En plein cœur de l’été, l’intelligence artificielle ne cesse d’occuper les ministères : discrètement, une majorité d’entre eux ont rendu les devoirs qui leur avaient été imposés par Matignon, et le ministre de l’Action et des Comptes publics David Amiel, en cette fin de mois de juillet. Huit ministères, ou pôles ministériels, ont publié leur feuille de route sur l’intelligence artificielle, sur la douzaine attendue.

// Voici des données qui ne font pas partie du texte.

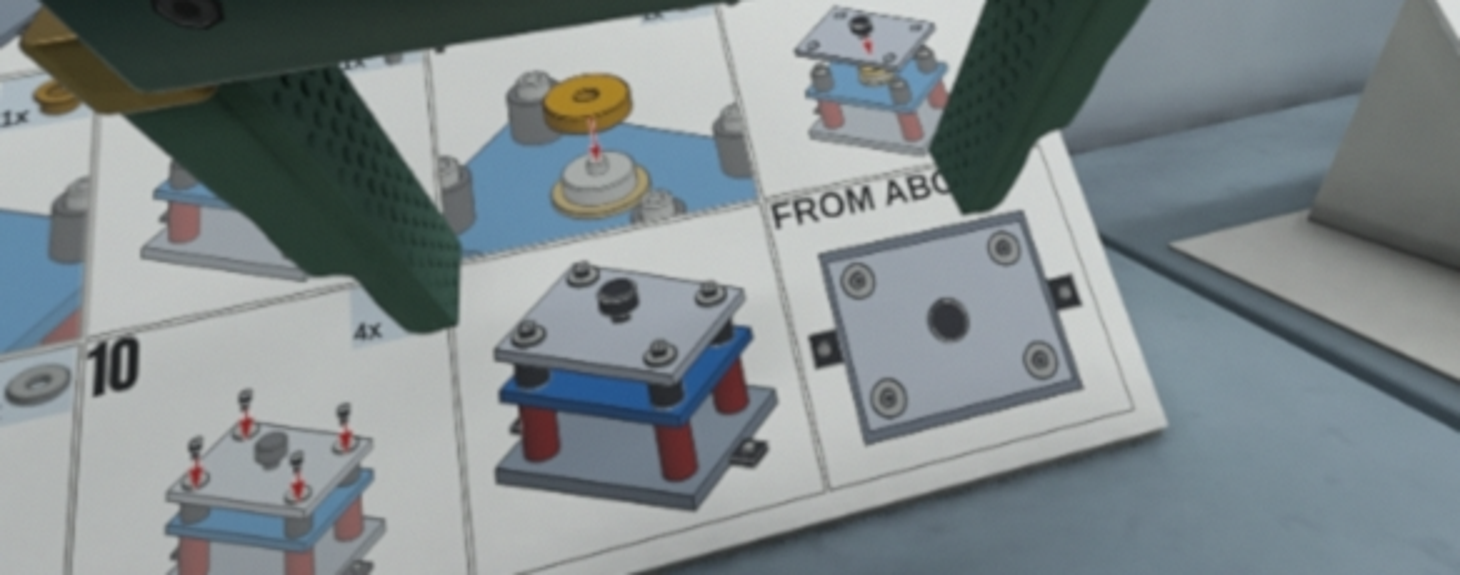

Ces documents ont plusieurs fonctions : d’abord, formaliser concrètement les ambitions de chaque ministère en matière d’intelligence artificielle, voir se dégager les grandes spécificités de chacun sur le sujet, mais aussi prendre acte du socle commun initié par la direction interministérielle du numérique. Comme entendu par le gouvernement, la tendance n’est plus à l’expérimentation, mais plutôt au passage à l’échelle et à l’industrialisation.
Des tendances communes
On retrouve ainsi quelques tendances communes, comme celle d’utiliser l’intelligence artificielle pour augmenter la productivité. Cette volonté se décline, dans la majorité des ministères, par des outils désormais bien connus comme les assistants IA généralistes – d’abord avec l’usage de celui proposé par la Dinum, mais aussi avec ceux fabriqués par les ministères eux-mêmes. On retrouve donc, aux Armées, l’outil “GenIAl intradef”, ainsi que l’outil DiploIA au Quai d’Orsay. Ou encore, le portail d’intelligence artificielle générative au sein du ministère de l’Agriculture.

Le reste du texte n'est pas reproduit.